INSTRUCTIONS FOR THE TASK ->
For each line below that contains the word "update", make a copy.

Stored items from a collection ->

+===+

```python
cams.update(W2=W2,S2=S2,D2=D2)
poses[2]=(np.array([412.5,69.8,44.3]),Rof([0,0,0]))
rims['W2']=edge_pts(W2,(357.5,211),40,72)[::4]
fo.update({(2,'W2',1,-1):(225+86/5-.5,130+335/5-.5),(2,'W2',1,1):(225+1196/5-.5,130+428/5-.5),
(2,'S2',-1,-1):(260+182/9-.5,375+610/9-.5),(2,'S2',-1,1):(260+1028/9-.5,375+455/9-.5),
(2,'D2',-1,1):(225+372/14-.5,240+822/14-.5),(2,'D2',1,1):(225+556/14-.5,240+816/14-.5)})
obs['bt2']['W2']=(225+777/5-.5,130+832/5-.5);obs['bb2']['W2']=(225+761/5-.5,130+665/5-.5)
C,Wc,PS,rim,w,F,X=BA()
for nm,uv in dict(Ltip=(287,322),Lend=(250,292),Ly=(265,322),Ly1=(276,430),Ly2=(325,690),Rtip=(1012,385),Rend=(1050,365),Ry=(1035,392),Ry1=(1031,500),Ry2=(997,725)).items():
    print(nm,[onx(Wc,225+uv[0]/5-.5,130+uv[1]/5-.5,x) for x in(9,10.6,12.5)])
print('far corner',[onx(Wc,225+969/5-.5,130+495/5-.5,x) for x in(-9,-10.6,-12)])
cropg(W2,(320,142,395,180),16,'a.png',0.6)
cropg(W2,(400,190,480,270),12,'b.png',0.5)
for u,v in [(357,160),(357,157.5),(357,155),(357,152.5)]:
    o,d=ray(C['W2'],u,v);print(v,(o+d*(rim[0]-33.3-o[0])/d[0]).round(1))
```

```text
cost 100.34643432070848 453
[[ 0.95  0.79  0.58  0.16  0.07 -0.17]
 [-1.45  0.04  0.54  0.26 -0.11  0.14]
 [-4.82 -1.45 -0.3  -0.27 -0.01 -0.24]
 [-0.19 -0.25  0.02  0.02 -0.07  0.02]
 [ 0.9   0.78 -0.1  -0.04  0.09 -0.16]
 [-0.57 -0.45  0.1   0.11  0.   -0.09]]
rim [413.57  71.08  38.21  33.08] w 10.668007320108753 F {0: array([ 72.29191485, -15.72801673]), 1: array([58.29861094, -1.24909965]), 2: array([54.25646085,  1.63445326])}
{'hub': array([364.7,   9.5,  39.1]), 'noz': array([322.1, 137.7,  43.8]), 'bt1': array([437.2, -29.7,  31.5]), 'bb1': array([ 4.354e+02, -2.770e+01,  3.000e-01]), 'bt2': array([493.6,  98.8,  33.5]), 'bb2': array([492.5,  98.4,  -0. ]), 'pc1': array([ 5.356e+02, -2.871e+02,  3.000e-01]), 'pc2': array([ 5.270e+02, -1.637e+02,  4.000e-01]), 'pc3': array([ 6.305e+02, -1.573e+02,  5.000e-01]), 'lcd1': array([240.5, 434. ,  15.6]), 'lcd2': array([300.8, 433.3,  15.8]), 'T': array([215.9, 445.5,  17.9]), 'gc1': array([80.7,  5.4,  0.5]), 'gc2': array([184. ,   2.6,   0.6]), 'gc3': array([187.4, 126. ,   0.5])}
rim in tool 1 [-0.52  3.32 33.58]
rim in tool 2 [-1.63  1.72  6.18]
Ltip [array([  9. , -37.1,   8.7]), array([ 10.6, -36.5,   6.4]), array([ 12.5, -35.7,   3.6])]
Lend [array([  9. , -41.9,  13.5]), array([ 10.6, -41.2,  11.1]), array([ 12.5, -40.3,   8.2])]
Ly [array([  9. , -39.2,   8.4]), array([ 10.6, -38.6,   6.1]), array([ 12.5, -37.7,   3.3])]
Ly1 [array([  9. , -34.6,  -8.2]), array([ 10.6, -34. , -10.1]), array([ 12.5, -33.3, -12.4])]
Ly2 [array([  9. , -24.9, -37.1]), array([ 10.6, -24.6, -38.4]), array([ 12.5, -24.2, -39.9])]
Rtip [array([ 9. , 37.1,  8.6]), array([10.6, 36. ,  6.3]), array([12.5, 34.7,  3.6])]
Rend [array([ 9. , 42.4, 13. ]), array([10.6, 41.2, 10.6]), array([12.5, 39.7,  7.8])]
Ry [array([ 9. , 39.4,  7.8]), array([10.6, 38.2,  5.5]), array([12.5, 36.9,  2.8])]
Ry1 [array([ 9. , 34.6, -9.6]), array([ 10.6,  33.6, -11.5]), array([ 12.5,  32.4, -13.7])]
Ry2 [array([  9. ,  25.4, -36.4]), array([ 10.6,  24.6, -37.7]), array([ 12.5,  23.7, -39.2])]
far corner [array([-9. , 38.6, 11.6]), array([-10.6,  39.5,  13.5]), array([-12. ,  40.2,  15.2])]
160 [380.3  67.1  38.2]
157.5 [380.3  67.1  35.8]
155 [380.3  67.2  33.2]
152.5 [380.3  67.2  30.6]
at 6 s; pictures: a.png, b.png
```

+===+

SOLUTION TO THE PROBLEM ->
cams.update(W2=W2,S2=S2,D2=D2)
fo.update({(2,'W2',1,-1):(225+86/5-.5,130+335/5-.5),(2,'W2',1,1):(225+1196/5-.5,130+428/5-.5),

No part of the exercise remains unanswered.